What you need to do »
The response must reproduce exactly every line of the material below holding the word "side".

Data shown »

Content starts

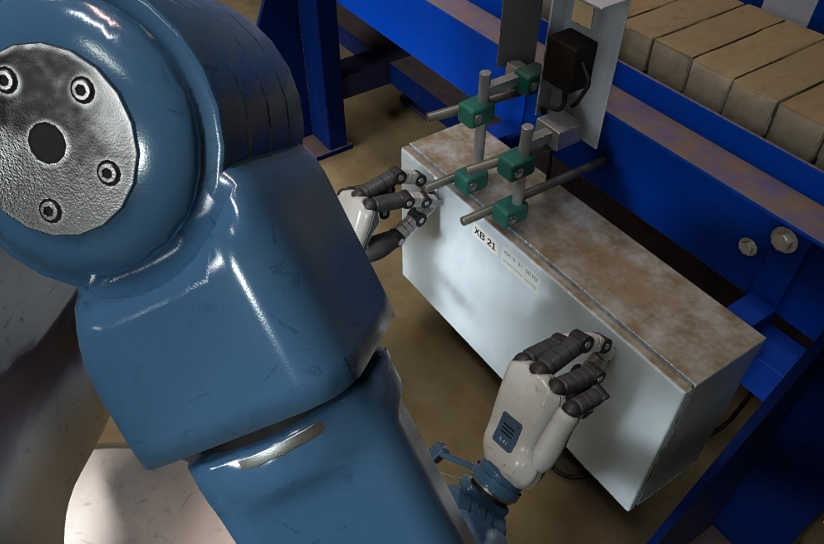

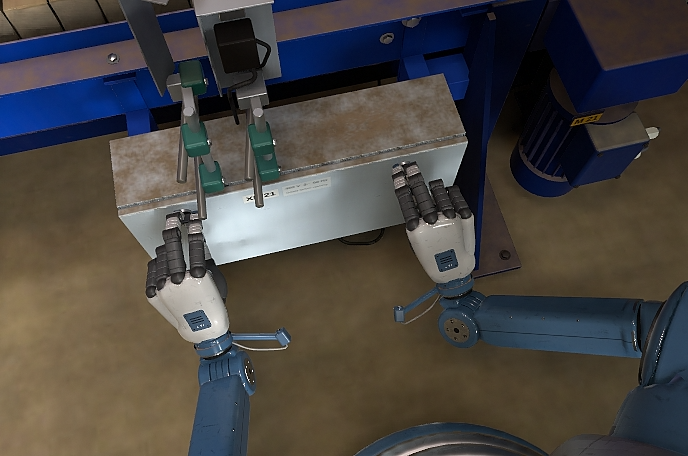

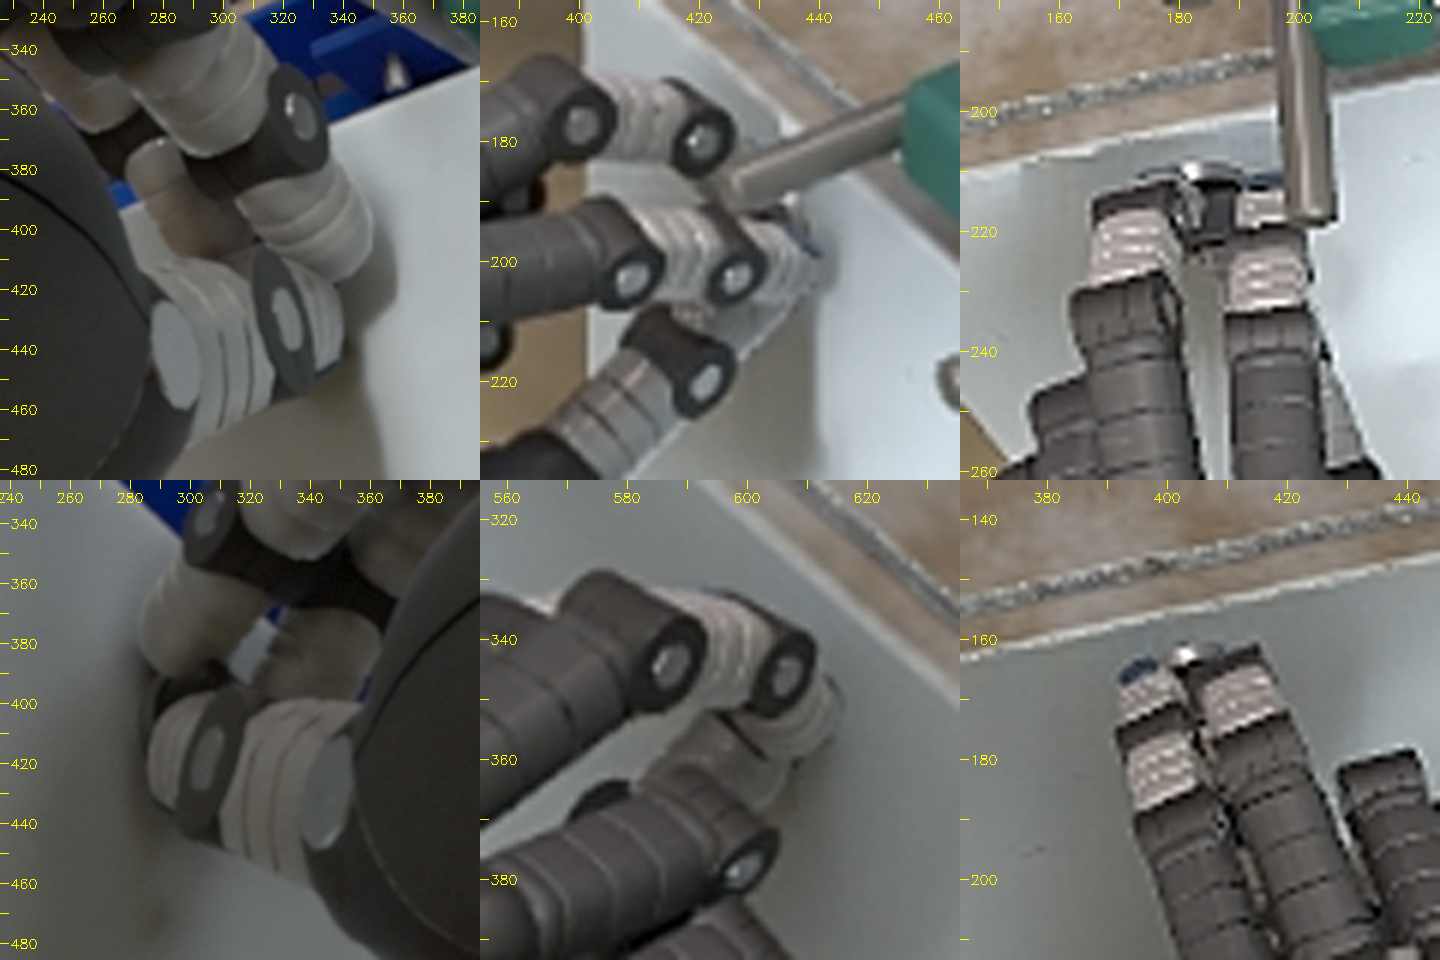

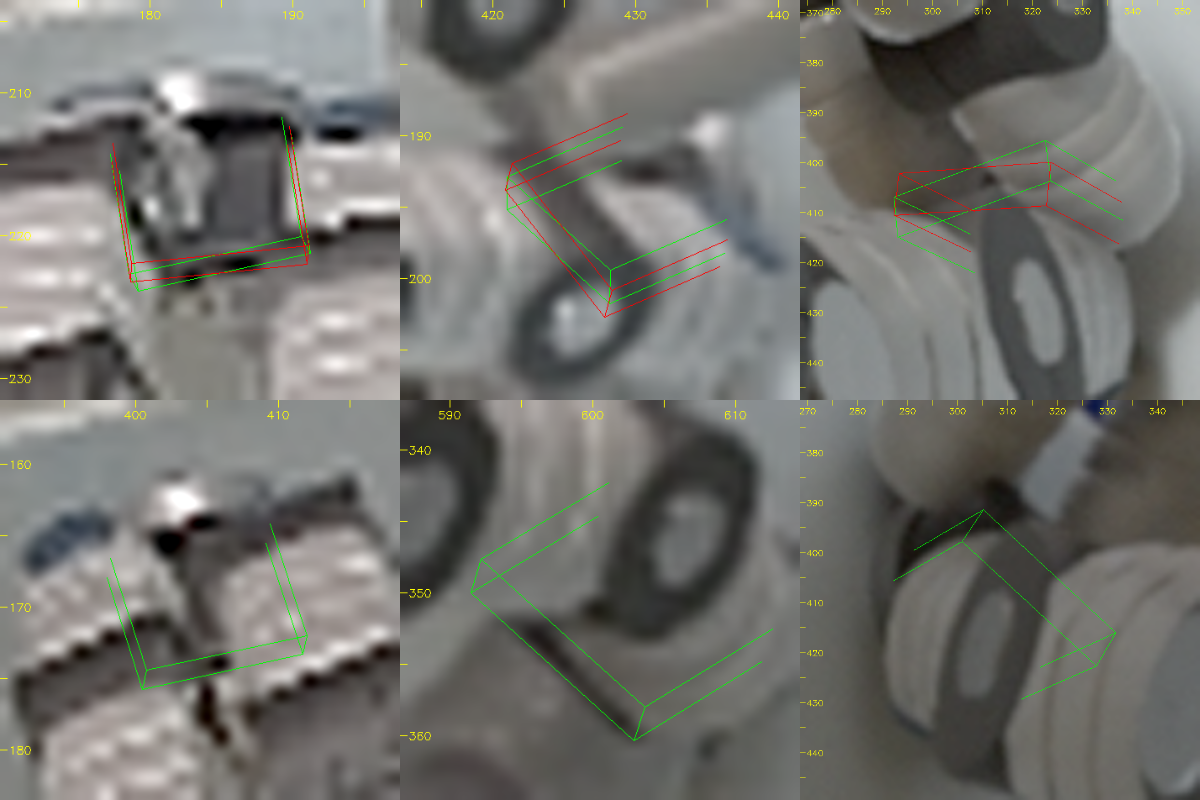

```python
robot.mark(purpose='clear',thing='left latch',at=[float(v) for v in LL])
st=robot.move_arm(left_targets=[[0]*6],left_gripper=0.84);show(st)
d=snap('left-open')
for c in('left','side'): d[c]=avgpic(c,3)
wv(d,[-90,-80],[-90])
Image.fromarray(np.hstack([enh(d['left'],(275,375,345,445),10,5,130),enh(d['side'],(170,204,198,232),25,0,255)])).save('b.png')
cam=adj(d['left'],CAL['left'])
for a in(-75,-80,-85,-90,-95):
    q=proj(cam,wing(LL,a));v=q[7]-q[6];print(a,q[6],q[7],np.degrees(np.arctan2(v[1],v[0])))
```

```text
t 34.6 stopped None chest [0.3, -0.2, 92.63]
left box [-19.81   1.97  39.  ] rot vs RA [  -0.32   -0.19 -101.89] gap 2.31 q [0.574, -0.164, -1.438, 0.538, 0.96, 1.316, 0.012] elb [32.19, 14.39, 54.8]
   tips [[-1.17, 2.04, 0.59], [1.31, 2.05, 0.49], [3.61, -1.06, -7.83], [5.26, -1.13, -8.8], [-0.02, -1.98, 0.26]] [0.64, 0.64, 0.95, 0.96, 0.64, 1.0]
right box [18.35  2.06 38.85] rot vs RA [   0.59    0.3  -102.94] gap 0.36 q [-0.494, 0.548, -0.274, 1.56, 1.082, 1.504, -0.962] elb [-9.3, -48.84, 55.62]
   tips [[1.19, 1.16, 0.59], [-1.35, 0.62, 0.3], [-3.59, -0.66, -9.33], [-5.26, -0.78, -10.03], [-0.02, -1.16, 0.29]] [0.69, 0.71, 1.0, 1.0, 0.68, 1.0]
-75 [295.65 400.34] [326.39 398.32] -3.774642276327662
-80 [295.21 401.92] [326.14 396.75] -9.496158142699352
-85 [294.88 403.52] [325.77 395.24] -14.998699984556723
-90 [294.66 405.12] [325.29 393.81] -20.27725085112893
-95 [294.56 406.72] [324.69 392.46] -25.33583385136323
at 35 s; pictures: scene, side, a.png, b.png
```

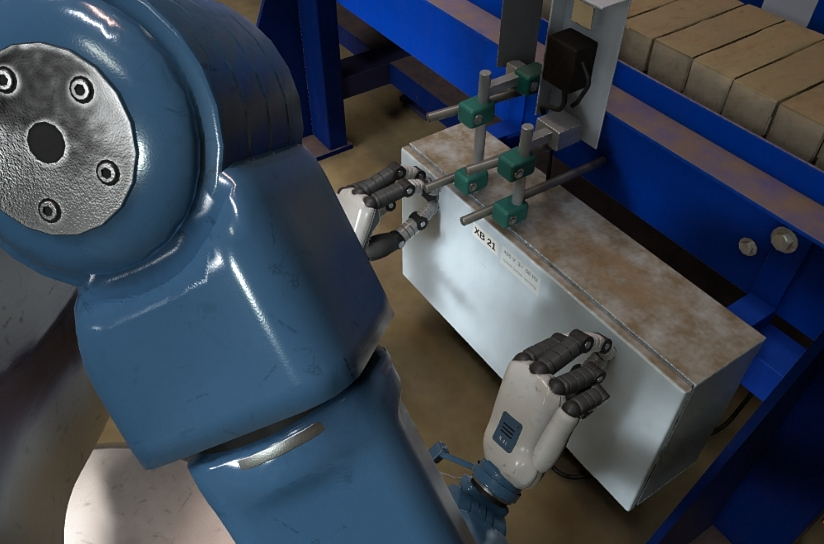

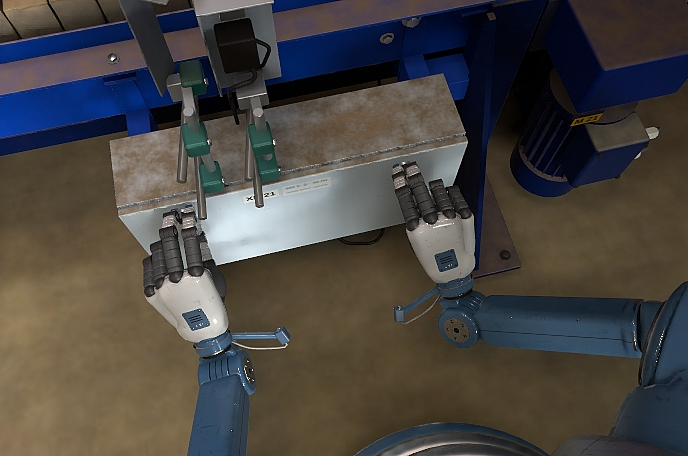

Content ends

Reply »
for c in('left','side'): d[c]=avgpic(c,3)
Image.fromarray(np.hstack([enh(d['left'],(275,375,345,445),10,5,130),enh(d['side'],(170,204,198,232),25,0,255)])).save('b.png')
at 35 s; pictures: scene, side, a.png, b.png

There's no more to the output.